Мунгат, закинув лохматую голову, выплеснул в рот чашку араки, смачно облизал лоснящиеся от жира пухлые губы и вылил остатки вина добрым духам в кострище. Головни недовольно зашипели, качинец вскочил на кривые в легких сапожках ноги и ошалело, волчком, закружился по юрте, прыгая через костер, через натянутую сыном веревку. И вдруг остановился, захлопал себя ладонями по бабьим бедрам, приговаривая:
— Соболя нету, ясака совсем нету.
— Пошто же мы ждем гонца? — сердито спросил Якунко.
— Я не знаю, однако, — тараща в нарочитом удивлении красновекие глаза, сказал Мунгат.

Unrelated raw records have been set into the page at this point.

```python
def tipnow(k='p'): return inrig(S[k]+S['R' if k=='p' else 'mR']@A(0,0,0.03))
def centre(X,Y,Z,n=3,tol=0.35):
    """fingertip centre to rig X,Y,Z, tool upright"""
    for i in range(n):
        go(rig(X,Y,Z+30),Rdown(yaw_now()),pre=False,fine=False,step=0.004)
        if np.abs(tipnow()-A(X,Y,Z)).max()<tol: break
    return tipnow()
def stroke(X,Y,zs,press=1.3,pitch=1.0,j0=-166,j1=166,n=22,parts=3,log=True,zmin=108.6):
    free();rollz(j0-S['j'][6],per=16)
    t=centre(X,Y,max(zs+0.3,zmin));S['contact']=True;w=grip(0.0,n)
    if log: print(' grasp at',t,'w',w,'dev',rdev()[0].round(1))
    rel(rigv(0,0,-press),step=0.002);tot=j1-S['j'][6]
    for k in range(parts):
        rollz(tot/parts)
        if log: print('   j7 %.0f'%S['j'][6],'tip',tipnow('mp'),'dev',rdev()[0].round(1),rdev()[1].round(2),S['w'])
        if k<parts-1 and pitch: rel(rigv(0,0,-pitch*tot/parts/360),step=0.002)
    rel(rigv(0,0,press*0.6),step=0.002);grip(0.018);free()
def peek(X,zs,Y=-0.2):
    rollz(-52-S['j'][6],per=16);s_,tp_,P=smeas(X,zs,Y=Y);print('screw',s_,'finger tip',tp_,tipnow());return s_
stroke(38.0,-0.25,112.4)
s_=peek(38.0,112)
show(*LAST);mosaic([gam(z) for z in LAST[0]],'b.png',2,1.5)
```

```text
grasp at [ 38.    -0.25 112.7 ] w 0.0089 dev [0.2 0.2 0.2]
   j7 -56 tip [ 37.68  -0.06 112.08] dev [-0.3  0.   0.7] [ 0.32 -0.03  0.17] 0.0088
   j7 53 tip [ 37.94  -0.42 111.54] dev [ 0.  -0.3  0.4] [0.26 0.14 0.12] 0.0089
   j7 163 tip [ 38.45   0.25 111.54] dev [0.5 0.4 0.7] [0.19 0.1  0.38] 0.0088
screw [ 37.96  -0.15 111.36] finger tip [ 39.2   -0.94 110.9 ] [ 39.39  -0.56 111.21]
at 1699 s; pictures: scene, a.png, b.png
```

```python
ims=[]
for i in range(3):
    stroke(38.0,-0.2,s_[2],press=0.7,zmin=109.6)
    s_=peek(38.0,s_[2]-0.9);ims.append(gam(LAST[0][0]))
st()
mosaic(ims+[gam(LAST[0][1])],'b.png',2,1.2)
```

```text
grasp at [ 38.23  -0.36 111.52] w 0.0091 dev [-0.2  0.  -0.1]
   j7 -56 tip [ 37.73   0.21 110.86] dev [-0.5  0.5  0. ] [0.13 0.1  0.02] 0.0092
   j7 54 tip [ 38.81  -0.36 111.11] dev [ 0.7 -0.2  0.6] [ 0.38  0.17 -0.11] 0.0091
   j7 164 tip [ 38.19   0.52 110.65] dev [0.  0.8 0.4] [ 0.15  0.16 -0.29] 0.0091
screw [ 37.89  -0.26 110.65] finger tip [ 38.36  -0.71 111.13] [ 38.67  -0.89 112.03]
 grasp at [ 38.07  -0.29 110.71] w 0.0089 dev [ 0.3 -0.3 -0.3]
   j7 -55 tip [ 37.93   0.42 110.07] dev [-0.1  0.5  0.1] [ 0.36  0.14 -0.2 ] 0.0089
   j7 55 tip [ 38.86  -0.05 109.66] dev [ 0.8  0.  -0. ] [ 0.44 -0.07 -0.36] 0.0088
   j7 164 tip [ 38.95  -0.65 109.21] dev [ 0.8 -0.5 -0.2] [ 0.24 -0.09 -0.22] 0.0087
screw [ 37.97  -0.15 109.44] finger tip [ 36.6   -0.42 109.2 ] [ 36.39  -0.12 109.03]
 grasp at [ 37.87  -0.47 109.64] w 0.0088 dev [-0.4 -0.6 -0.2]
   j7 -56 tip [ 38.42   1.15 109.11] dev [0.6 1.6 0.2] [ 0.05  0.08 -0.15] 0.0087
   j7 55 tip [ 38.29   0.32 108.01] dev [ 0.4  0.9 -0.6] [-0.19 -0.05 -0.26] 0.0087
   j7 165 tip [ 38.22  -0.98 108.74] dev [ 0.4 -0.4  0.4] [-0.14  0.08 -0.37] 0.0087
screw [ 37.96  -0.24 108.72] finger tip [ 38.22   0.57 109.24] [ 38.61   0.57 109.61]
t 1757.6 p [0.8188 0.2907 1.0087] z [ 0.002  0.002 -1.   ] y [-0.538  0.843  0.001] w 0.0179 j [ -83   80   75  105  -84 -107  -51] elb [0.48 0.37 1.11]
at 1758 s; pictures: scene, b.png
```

В юрту то и дело заглядывали украдкой сонные от духоты улусные мужики, ребятишки. Озираясь, вошла хозяйская желтая собака, старая, лохматая сука с отвисшим брюхом, потянула носом воздух. Мунгат позвал ее, ухватил за загривок и ткнул мордой в котел. Собака ела жадно, брызги густого варева летели на хозяина и гостей.
— Погань, — брезгливо сказал Якунко, вытирая руки.
После угощения Мунгат расхвастался перед русскими своим достатком и повел их к холмам показать своего лучшего жеребца, пасшего рассыпанный по косогору косяк. Это был конь как конь, малорослый, с темноватым широким ремнем по хребту. Но нрава дикого, злого, даже Мунгата он не подпускал близко к табуну: угрожающе поджимал чуткие уши и взбрыкивал.
— Такого жеребца нет у самого воеводы, — словно дразнясь, пьяно похвалялся Мунгат.